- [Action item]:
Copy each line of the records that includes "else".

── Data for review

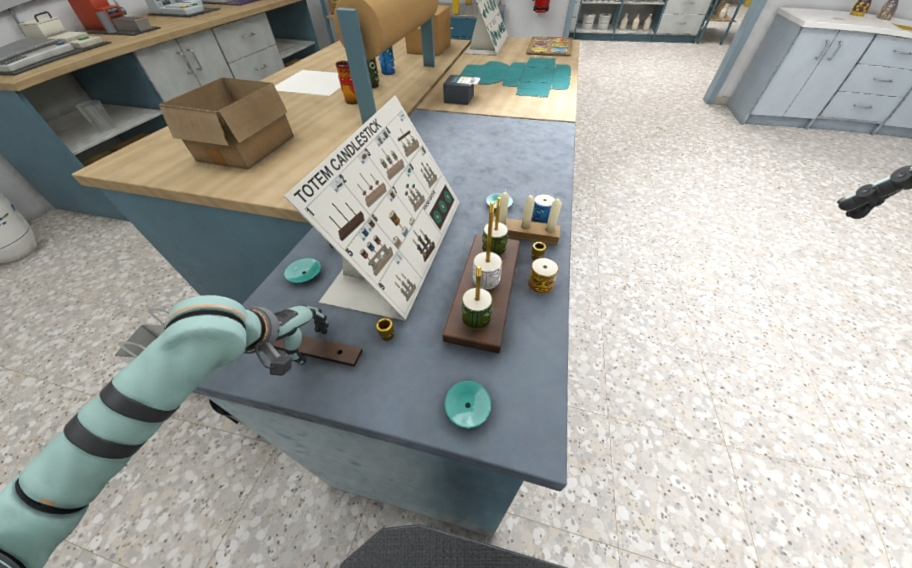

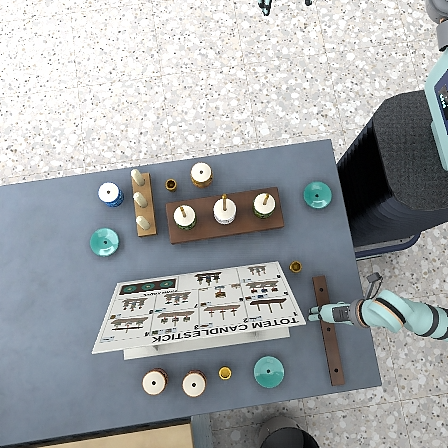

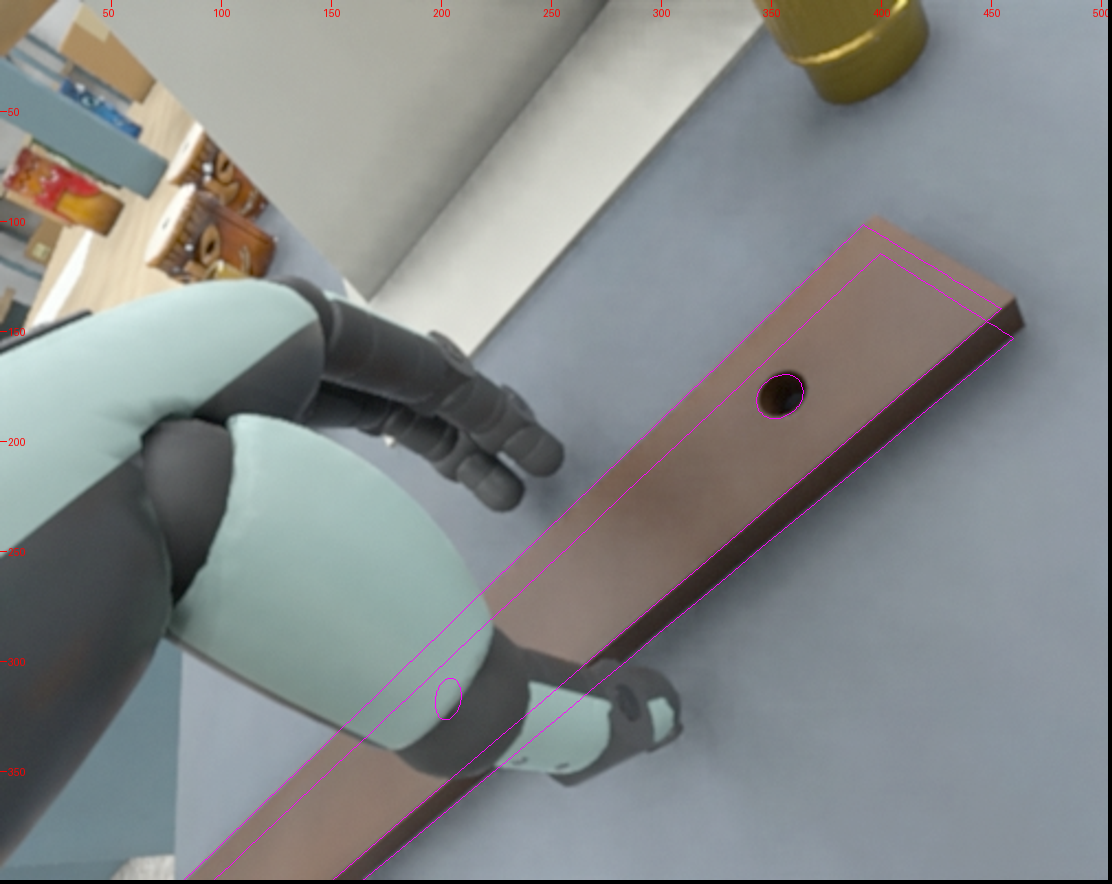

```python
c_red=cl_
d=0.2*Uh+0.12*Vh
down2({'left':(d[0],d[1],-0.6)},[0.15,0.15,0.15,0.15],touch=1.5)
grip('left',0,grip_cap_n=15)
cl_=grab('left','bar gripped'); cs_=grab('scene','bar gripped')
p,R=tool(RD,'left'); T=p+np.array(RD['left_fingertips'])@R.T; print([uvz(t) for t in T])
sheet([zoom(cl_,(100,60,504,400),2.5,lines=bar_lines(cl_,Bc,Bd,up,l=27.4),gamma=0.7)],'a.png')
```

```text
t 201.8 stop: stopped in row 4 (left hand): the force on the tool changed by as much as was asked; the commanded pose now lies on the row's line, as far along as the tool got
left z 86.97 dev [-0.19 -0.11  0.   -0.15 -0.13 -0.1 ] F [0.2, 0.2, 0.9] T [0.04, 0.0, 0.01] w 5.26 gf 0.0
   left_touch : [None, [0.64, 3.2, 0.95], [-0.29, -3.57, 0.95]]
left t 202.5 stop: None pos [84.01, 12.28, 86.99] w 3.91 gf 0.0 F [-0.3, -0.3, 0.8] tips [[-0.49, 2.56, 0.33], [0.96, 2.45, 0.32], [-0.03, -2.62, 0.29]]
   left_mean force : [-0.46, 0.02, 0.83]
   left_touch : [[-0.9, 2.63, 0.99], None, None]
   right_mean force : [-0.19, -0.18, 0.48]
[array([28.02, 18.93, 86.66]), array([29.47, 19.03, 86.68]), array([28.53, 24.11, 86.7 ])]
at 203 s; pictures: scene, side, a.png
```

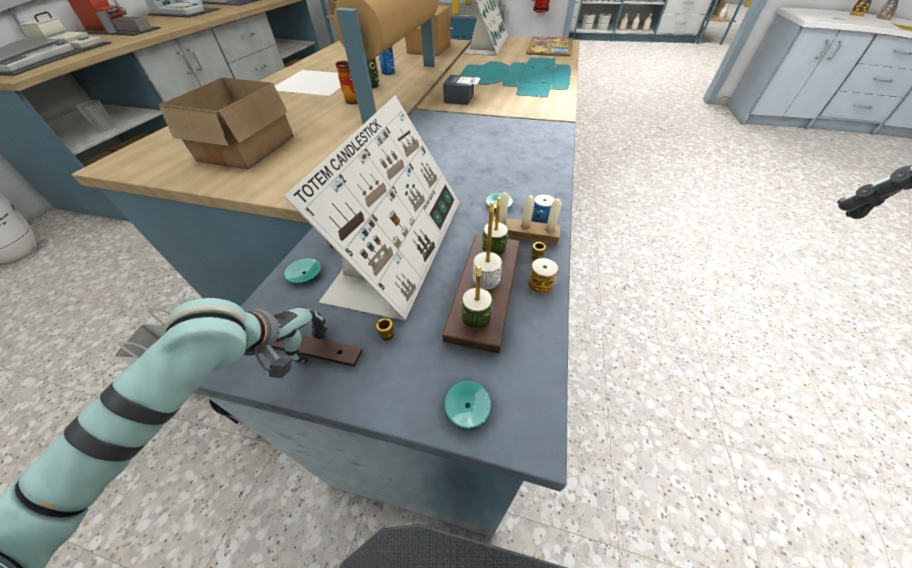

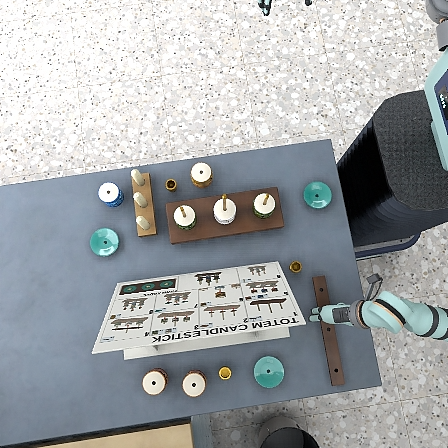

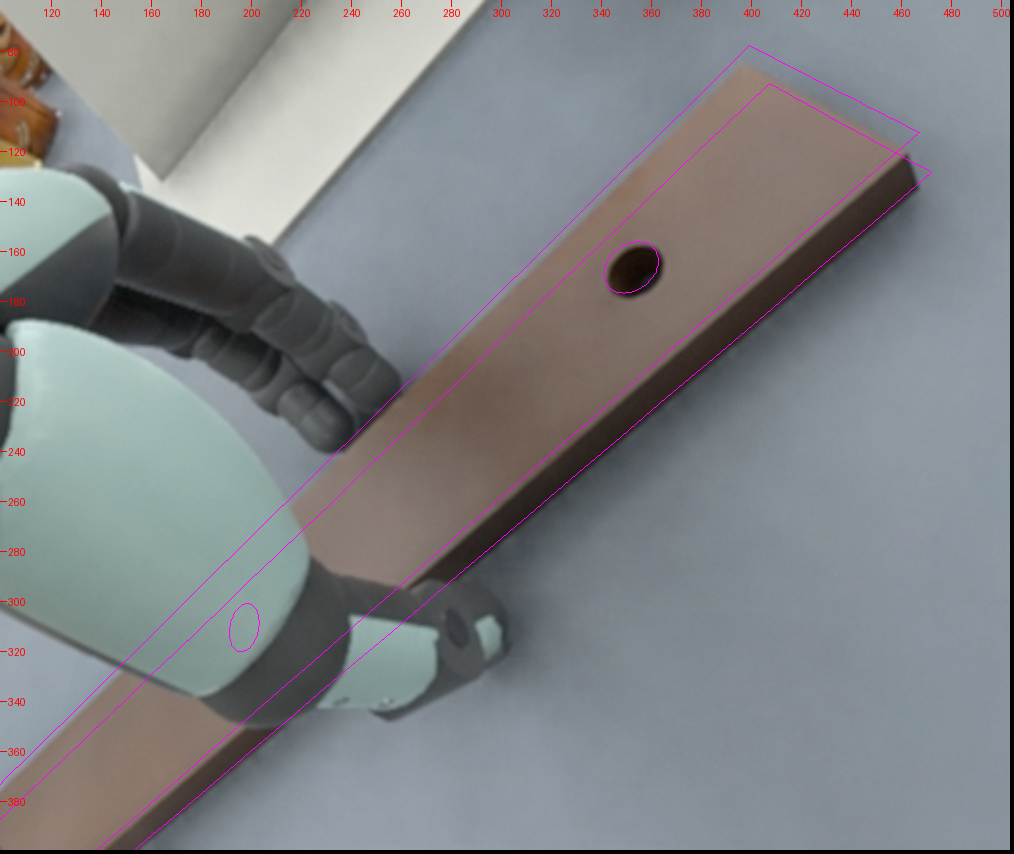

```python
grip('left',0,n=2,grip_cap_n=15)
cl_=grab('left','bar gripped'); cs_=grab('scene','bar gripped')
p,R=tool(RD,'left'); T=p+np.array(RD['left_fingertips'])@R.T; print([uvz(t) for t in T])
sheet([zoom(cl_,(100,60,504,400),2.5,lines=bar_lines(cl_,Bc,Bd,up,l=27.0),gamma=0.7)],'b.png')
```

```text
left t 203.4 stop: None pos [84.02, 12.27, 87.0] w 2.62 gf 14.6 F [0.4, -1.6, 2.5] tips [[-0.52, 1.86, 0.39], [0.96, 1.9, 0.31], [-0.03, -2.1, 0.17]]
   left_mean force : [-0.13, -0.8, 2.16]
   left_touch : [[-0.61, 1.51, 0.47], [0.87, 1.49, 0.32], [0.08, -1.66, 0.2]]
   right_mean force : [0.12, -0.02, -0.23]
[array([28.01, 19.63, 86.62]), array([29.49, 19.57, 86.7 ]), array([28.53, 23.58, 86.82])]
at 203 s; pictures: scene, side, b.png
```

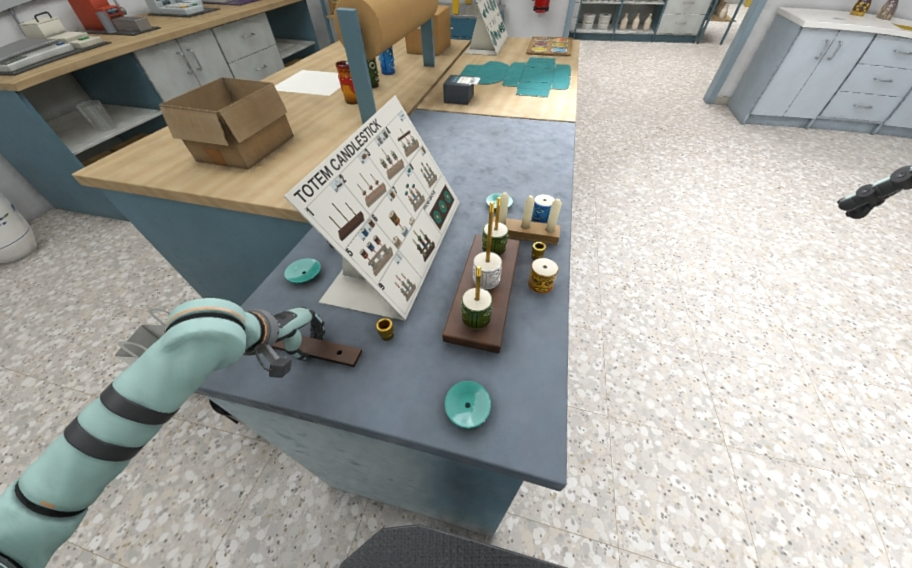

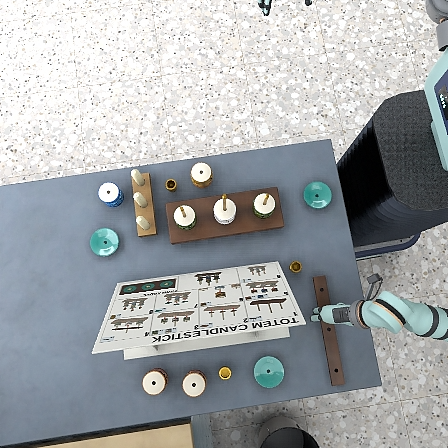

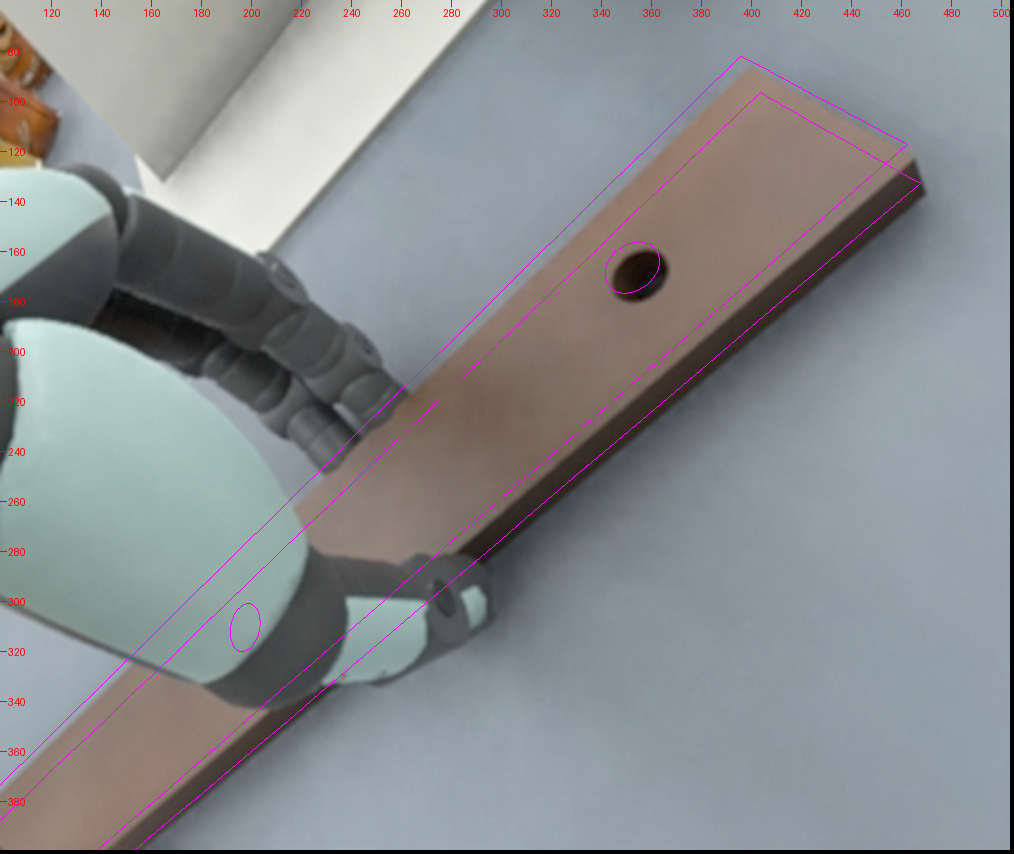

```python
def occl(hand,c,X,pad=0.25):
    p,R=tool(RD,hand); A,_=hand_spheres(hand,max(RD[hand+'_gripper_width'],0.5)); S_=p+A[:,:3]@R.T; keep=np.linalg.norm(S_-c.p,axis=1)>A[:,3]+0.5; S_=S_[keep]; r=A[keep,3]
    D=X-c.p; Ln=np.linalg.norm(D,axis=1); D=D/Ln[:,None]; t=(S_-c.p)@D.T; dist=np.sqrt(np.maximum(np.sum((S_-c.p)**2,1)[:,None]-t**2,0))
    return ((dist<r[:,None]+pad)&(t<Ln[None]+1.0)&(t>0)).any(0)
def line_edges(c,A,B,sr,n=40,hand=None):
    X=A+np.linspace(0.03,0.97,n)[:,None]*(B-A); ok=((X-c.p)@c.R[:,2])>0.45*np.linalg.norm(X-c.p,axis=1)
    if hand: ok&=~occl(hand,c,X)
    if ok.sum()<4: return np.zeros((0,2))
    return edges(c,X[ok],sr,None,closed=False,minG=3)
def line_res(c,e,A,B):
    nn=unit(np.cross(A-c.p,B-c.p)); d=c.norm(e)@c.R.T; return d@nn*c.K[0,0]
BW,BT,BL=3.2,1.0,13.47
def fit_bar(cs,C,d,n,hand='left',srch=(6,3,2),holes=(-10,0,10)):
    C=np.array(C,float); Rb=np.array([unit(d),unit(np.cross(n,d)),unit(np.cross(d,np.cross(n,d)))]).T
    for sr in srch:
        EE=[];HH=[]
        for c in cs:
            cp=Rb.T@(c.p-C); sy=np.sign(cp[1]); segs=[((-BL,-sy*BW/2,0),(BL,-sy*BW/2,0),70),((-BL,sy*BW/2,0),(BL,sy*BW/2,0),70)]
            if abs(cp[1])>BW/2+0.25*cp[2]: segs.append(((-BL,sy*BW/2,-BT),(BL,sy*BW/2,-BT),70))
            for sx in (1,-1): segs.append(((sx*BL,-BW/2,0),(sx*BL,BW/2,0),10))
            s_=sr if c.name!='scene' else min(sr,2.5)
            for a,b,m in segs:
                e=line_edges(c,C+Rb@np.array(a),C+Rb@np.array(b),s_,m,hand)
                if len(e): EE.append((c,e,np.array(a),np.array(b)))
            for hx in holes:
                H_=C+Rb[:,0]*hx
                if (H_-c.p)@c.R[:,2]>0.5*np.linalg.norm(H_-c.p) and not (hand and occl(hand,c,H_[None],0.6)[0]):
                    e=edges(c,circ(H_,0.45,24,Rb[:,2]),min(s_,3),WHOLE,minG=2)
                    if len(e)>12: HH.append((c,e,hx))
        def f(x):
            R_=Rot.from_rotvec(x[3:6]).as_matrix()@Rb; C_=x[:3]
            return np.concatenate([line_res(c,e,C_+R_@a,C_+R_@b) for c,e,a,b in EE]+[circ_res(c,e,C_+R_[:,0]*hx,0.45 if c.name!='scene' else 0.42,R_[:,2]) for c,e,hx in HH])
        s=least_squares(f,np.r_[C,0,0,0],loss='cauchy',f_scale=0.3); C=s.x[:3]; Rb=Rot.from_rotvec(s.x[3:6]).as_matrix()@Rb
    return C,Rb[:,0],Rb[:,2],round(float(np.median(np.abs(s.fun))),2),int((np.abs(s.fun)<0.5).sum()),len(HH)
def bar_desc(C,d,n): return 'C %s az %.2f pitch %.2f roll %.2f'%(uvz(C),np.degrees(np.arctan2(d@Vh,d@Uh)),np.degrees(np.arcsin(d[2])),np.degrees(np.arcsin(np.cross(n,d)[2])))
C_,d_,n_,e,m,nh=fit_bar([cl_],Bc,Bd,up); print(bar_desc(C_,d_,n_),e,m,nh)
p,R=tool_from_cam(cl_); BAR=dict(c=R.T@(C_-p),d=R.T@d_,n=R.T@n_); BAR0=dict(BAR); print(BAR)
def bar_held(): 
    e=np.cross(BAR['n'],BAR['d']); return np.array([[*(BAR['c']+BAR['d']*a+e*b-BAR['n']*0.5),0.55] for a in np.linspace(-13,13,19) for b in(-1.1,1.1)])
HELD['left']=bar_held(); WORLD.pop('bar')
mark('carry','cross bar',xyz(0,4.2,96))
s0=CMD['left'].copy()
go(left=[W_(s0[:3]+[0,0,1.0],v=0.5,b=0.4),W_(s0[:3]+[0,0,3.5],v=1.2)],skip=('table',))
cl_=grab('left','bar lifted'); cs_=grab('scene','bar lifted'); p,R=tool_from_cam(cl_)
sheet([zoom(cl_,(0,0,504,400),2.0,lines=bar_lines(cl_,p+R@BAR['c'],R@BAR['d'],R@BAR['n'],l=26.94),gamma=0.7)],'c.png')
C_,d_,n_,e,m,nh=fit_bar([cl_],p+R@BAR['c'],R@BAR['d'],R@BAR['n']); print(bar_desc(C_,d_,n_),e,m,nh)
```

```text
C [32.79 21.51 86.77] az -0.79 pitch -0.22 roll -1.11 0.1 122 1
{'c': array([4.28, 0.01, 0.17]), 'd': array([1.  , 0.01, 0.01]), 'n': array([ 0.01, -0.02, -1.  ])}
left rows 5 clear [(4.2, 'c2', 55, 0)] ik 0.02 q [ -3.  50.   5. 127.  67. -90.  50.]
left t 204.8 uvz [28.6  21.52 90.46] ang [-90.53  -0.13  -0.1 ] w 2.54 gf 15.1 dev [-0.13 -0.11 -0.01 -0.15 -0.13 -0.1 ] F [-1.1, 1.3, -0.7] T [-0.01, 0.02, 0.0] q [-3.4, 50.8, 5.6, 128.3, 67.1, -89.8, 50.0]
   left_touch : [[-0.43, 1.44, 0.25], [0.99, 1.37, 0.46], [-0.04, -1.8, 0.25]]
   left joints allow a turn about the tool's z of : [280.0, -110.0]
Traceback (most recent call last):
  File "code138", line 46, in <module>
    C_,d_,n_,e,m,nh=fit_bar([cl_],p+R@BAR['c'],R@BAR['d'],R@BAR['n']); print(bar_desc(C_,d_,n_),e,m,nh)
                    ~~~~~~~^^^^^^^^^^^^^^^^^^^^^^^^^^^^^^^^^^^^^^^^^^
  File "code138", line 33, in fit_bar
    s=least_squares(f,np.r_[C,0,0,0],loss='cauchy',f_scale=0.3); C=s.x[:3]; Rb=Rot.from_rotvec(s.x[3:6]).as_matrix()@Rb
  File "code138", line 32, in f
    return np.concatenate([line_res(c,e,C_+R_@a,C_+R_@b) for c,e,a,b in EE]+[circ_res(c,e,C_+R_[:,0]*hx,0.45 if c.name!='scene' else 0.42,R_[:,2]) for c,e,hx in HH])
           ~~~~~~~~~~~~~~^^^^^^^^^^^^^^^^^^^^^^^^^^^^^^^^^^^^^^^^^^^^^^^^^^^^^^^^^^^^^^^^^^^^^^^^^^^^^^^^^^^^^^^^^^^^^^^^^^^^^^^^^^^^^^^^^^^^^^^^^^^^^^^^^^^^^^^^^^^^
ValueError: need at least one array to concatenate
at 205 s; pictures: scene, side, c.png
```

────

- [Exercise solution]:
            s_=sr if c.name!='scene' else min(sr,2.5)
            return np.concatenate([line_res(c,e,C_+R_@a,C_+R_@b) for c,e,a,b in EE]+[circ_res(c,e,C_+R_[:,0]*hx,0.45 if c.name!='scene' else 0.42,R_[:,2]) for c,e,hx in HH])
    return np.concatenate([line_res(c,e,C_+R_@a,C_+R_@b) for c,e,a,b in EE]+[circ_res(c,e,C_+R_[:,0]*hx,0.45 if c.name!='scene' else 0.42,R_[:,2]) for c,e,hx in HH])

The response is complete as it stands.